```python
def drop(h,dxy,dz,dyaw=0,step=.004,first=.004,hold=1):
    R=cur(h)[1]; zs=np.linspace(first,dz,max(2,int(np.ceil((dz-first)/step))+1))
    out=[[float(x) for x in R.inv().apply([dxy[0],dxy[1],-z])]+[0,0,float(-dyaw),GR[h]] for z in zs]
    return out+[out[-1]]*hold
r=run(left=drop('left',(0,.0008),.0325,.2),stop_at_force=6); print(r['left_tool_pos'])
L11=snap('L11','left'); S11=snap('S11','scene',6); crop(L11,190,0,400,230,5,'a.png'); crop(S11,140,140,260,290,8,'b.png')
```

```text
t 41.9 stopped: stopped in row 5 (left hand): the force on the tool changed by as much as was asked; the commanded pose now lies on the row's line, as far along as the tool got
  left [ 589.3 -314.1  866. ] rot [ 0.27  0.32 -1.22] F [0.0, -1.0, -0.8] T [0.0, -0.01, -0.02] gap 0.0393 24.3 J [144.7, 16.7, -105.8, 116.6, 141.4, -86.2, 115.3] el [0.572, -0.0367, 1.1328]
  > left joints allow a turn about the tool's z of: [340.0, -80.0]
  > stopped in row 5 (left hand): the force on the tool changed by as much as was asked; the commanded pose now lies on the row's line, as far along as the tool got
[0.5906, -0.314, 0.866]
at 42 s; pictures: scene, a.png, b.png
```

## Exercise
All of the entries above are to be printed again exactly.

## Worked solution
```python
def drop(h,dxy,dz,dyaw=0,step=.004,first=.004,hold=1):
    R=cur(h)[1]; zs=np.linspace(first,dz,max(2,int(np.ceil((dz-first)/step))+1))
    out=[[float(x) for x in R.inv().apply([dxy[0],dxy[1],-z])]+[0,0,float(-dyaw),GR[h]] for z in zs]
    return out+[out[-1]]*hold
r=run(left=drop('left',(0,.0008),.0325,.2),stop_at_force=6); print(r['left_tool_pos'])
L11=snap('L11','left'); S11=snap('S11','scene',6); crop(L11,190,0,400,230,5,'a.png'); crop(S11,140,140,260,290,8,'b.png')
```

```text
t 41.9 stopped: stopped in row 5 (left hand): the force on the tool changed by as much as was asked; the commanded pose now lies on the row's line, as far along as the tool got
  left [ 589.3 -314.1  866. ] rot [ 0.27  0.32 -1.22] F [0.0, -1.0, -0.8] T [0.0, -0.01, -0.02] gap 0.0393 24.3 J [144.7, 16.7, -105.8, 116.6, 141.4, -86.2, 115.3] el [0.572, -0.0367, 1.1328]
  > left joints allow a turn about the tool's z of: [340.0, -80.0]
  > stopped in row 5 (left hand): the force on the tool changed by as much as was asked; the commanded pose now lies on the row's line, as far along as the tool got
[0.5906, -0.314, 0.866]
at 42 s; pictures: scene, a.png, b.png
```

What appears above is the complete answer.